Tuesday, February 3, 2009

Community Enfranchisement: The Mitigation and Dissolution of Slum Density

As new theories and proposals for planning and urban design evolve, we are increasingly aware of "pre-emptive" urban interventions that can restrict or limit future growth. Instead, new planning strategies must work towards encouraging an architecture that is limitless in its capacity for use and reuse and pronounced in its greater urban potential. Recognizing the developmental promise of this type of design is arguably the most effective way of inducing substantive and enduring change in contracting communities, and latent within proposals of all scales ought to be an aggressive pursuit for the discovery of the emergence potential in both form and program.
In the diagram above, two sites are identified as promising intervention zones in Nairobi, both equi-distant from the downtown, and Dandori (the continent's largest garbage dump). If effective program is embodied in sustainable structure in the prescribed zones, these areas will become engaged by both formal and informal urban activity, and could induce a convectional form of development, potentially aiding in the enfranchisement of the marginalized slum districts within the city. In the diagram below, the mitigation of official slum districts in Nairobi is predicted by interpolating the number of districts that stand to be affected by the subsequent development that will circumscribe the intervention site.

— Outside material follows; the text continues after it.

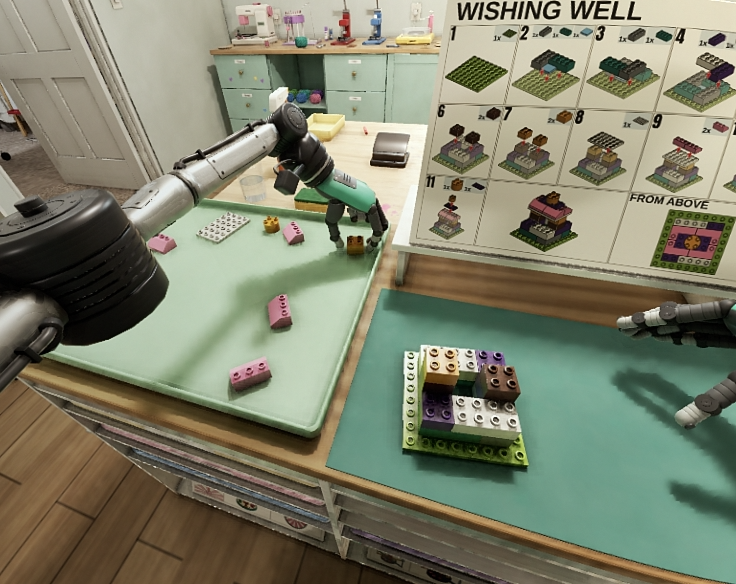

The location and proximities of the intervention sites are specified in the model below, along with the locations and proximities of the variously zoned districts of Nairobi to each other, and to Dandori. By strategically programming and building in the specified zones, putative development is given an opportunity to grow in a predictable fashion while encouraging district integration and even potentially reducing the prevalence and density of slum districts.

1 comment:

  1. hey, is there a way you can make the drawings bigger so we can see them better. good stuff!